Когда она осталась одна, то вскоре к ней домой пришёл офицер, и предложил место заведующей медсанчастью. Он объяснил, что на большой земле нормальной работы ей не найти, что её фамилия только будет вредить ей, и хорошо бы её сменить, и что лучше пока оставаться здесь. А когда всё утрясётся, он первый об этом скажет. Это был Векшанский. А ещё через месяц он пришёл к ней в медпункт с бутылкой шампанского и шоколадом и предложил переехать к нему на квартиру. Жил Векшанский на территории лагеря, в отдельном доме для офицерского состава. Его квартира, как и у начальника лагеря Печёнкина, имела отдельный боковой вход. Все знали, что начпрод второй человек в лагере после Печёнкина, но многие понимали, что это не так, что в лагере главный он. Понимала это и Ядвига. Не смотря на то, что начпрод был подчёркнуто вежливым и обходительным, она отказала ему, и с тех пор Векшанский не давал ей прохода, его визиты в медсанчасть были ежедневными, он подолгу мог сидеть в приёмной, и наблюдать за её работой. В этот раз всё повторялось как обычно.
– Вашему любимчику повезло, – спокойно произнёс начпрод, собираясь уходить. – Кстати, мы нашли виновных. К сожалению, простая бытовая разборка на фоне национальной вражды. Китайцы ненавидят японцев, а те, в свою очередь, китайцев. Замкнутый круг. Надеюсь, для вас это не новость. Полагаю, травма несерьёзная, и завтра снова в строй. Стране нужен план, а зэки должны работать, таков порядок. Мы все работаем на благо нашей великой страны, не так ли, милая Ядвига. Кстати, я по-прежнему, жду от вас ответа на моё предложение. Вы понимаете, о чем я? Или мне повторяться?

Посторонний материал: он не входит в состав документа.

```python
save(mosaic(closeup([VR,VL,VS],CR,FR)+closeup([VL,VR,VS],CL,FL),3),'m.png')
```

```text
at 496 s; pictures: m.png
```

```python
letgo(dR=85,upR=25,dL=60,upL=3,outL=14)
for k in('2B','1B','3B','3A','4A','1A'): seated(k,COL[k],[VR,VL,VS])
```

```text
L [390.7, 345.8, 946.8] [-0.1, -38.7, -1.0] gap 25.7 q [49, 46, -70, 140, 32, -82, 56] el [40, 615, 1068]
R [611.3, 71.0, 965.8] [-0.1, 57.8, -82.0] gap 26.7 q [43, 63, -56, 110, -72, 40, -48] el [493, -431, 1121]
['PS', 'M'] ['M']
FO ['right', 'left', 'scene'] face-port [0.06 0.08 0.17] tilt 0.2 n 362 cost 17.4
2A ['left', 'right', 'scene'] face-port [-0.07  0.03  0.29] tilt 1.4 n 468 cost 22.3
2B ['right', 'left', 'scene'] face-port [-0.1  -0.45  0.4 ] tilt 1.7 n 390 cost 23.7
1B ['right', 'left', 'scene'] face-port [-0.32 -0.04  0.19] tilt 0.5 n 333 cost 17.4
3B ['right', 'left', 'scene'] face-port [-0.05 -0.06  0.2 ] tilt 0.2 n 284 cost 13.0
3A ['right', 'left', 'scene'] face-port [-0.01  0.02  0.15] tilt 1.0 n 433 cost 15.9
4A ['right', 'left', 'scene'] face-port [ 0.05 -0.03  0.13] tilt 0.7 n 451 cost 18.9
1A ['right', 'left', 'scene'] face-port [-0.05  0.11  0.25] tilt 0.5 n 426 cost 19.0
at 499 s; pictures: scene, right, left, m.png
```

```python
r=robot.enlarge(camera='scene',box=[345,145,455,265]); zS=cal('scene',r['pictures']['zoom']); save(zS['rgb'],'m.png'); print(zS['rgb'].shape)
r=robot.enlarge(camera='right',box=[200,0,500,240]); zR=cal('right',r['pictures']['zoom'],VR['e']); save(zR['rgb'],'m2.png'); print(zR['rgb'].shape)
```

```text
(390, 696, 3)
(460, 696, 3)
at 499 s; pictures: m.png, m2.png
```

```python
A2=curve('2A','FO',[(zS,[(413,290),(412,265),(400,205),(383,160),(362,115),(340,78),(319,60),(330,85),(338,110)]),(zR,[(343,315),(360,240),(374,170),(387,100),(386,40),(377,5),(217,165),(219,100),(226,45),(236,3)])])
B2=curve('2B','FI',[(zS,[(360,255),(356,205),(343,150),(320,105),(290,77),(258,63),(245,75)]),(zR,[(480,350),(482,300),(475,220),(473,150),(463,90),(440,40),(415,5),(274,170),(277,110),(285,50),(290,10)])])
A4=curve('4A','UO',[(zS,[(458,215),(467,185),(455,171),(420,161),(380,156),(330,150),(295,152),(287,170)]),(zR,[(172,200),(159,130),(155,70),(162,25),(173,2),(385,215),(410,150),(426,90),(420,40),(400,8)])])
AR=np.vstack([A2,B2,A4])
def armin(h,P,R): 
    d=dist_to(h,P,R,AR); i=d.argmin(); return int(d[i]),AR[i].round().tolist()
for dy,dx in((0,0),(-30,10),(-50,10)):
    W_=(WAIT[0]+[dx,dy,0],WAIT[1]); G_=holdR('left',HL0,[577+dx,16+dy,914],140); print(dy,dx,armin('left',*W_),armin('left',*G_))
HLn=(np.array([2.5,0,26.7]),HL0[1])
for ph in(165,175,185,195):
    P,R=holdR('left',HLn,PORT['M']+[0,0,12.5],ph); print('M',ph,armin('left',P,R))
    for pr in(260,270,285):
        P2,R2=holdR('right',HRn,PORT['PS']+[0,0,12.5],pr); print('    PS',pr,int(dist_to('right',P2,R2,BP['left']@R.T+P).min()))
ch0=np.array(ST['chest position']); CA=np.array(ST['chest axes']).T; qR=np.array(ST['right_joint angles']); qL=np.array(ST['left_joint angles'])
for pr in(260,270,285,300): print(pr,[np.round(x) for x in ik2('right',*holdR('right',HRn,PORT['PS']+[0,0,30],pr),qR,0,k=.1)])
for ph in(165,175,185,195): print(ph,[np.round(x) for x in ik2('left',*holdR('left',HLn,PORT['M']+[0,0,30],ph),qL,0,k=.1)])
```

Её никогда не волновала осведомлённость Векшанского в том, что между ней и Идзима Синтаро существовала симпатия, а с этого дня она ощущала нечто большее. Её не влекло к молодому японцу, нет, но когда он появлялся в санчасти, у ней менялось настроение, тяжёлые мысли исчезали, и она ловила себя на том, что общение с этим необычным заключённым снимает с души тяжесть, она забывала, что вокруг людские беды и несчастья. Вместо боли и страдания от юноши всегда исходило тепло и доброта. Когда он приходил за помощью, и держал на весу травмированные руки, стойко снося жгучую боль от йода, и когда пробегал мимо с другими заключёнными, одаривая её своей неповторимой детской улыбкой, она всегда испытывала радость. В нём таилась безграничная щедрость, и в то же время деликатность, чувствовалось уважение к ней, которое ощущала она когда-то лишь со стороны мужа. Среди множества людей, окружавших её в лагере, Синтаро с первого дня показался ей непохожим ни на кого другого. Была память, конечно, об Андрее, был и дядя Тимофей, немногословный и таинственный лесной человек, любивший её как родную дочь. Были люди в лагере, которым она была всегда рада и готова помочь, и если бы не они, то жизнь за проволокой была бы для неё невыносимой. Но этот юноша притягивал чем-то иным. В нём чувствовалось особое отношение к ней как к женщине. Было что-то по-детски ласковое, и в то же время постоянное, что впитывается с молоком матери и не меняется ни при каких обстоятельствах. Он не был героем, но в его глазах она никогда не видела страха. Она незаметно привыкла к Синтаро, как и все называя его Мишей.
– Конечно, – согласилась она, оторвавшись от мыслей, и понимая, что пауза затянулась.
– Не понял, – растерялся Векшанский, стоя всё это время в проёме двери. – Что конечно?
– Мы все должны работать, не покладая рук, на благо нашей великой страны.
– Ах вот вы о чём. Не говорите чепухи, милочка. Вы ведь не русская, вы полька, судя по имени. А поляки всегда ненавидели всё, что связано с Россией.